The man looks over his shoulder; Nora follows his gaze with her light and notices the top of a head peeking over the wall of shrubbery that surrounds the fence. She can’t help a little chuckle.
“What’s with him? Shy?”
“Nora…” Addis whimpers, tugging on her shirt.
“I told you it’s okay, Addy, they can’t get up here. Hey,” she calls to the big man. “Where’s your girlfriend?”
He raises his arm and points at the sky.
Nora looks up, frowns, looks back at him. “What’s that mean?”
He continues to point.
“She’s flying?”
He lowers his arm, raises it again.
“Maybe he means she went to Heaven,” Addis offers.
“Do you mean she died?” Nora asks the man.
He lowers his arm and makes no further comment.
“Well hey, I’m real sorry for your loss, but go the f**k away. We’re not letting you eat us.”

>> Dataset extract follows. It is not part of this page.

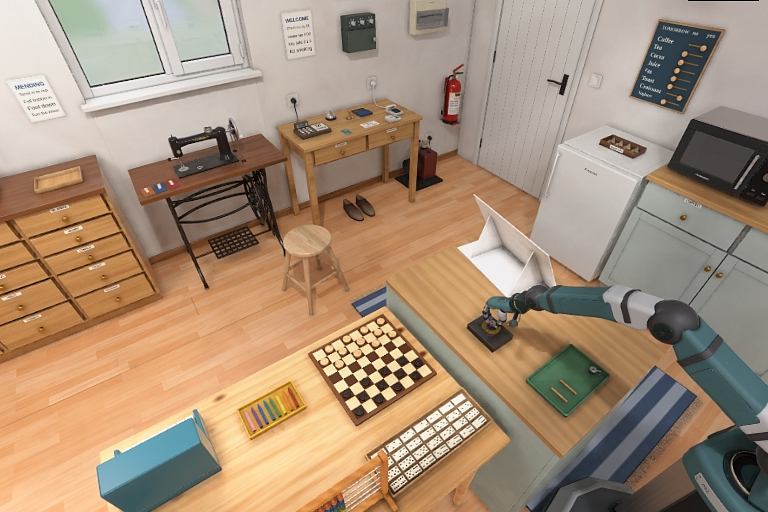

He doesn’t respond for a moment, then a low moan rises in his throat. The tone is unmistakably mournful, so resonant with despair it makes Nora shiver. When she shines her light into his eyes she sees pain, and it disturbs her in a way she can’t explain. She feels an urge to comfort him. She remembers all the pamphlets she’s read, the stories on the news and the warnings from her parents telling her what these creatures are. The tests done on them, declaring them nothing more than corpses experiencing bizarrely prolonged death spasms. But looking into this corpse’s eyes, she can see that there’s a man in there. And he’s suffering.